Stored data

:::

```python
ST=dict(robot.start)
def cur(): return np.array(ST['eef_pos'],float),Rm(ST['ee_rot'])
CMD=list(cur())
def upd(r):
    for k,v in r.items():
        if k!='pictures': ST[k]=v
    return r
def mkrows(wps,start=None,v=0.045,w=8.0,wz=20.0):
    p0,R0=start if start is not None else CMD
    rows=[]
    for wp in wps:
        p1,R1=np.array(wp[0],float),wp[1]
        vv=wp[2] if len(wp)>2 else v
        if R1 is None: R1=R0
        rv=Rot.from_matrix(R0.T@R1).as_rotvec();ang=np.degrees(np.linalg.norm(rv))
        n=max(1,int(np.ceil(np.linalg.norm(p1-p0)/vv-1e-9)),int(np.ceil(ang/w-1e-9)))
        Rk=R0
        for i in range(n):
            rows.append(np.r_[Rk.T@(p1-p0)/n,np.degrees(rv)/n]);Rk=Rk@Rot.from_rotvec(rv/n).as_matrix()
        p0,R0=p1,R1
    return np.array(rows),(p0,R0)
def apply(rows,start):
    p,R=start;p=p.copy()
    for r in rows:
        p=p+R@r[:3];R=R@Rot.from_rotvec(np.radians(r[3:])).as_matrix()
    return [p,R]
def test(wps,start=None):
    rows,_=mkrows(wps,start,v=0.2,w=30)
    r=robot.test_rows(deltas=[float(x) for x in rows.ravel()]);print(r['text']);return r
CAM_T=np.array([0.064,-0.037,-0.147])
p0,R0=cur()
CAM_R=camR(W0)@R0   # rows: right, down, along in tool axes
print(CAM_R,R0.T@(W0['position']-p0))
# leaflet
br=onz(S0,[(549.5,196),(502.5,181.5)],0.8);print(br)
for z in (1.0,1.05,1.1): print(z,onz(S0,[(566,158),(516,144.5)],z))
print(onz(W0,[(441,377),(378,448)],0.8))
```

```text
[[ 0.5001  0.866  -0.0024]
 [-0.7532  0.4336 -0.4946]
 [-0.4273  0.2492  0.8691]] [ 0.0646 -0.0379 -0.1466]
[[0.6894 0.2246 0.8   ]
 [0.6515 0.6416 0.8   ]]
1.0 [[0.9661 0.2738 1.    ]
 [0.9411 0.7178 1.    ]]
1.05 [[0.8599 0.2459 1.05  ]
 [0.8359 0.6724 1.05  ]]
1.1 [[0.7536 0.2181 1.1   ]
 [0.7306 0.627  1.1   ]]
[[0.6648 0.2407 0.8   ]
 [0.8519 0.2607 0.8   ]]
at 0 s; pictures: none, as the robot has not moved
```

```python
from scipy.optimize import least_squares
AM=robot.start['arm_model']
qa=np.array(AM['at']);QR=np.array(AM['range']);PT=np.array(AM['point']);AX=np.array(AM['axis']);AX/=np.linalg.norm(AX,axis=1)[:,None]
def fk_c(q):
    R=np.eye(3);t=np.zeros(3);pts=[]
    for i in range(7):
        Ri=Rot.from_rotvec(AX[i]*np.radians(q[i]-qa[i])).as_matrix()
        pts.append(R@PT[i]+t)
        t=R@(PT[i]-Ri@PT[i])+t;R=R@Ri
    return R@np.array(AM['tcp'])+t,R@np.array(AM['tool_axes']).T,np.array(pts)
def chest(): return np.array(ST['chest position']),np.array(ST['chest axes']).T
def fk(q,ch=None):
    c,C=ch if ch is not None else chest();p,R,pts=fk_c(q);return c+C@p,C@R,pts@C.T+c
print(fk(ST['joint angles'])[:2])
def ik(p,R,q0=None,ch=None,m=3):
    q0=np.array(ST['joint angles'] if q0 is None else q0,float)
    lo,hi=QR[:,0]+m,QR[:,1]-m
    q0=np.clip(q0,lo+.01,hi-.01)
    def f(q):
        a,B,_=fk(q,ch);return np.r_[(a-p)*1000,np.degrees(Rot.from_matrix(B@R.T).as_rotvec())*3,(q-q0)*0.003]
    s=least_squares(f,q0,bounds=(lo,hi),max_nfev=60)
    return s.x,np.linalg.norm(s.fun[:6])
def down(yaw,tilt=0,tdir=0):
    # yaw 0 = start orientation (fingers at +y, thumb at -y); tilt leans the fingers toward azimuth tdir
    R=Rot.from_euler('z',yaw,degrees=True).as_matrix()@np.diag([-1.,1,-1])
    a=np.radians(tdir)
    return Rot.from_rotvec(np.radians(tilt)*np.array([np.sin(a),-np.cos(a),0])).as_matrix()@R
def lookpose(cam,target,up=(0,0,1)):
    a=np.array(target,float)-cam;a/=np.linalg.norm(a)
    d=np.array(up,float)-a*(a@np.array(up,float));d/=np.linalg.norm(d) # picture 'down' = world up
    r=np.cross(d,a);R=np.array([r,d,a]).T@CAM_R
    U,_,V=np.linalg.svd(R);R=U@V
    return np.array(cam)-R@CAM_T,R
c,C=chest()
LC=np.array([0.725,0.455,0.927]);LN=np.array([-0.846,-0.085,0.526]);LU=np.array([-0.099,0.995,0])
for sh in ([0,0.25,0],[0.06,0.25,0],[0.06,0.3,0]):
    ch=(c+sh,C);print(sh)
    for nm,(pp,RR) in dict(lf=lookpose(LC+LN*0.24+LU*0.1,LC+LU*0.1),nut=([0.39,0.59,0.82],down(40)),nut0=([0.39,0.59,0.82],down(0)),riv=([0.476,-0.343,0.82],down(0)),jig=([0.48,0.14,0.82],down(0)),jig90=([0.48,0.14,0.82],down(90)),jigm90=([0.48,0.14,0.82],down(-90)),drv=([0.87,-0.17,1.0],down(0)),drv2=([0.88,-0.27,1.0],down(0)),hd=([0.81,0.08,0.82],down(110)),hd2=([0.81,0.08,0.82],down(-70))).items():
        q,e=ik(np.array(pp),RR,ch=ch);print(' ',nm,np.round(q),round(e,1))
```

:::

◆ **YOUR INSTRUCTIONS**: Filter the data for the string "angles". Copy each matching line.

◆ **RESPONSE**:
print(fk(ST['joint angles'])[:2])
    q0=np.array(ST['joint angles'] if q0 is None else q0,float)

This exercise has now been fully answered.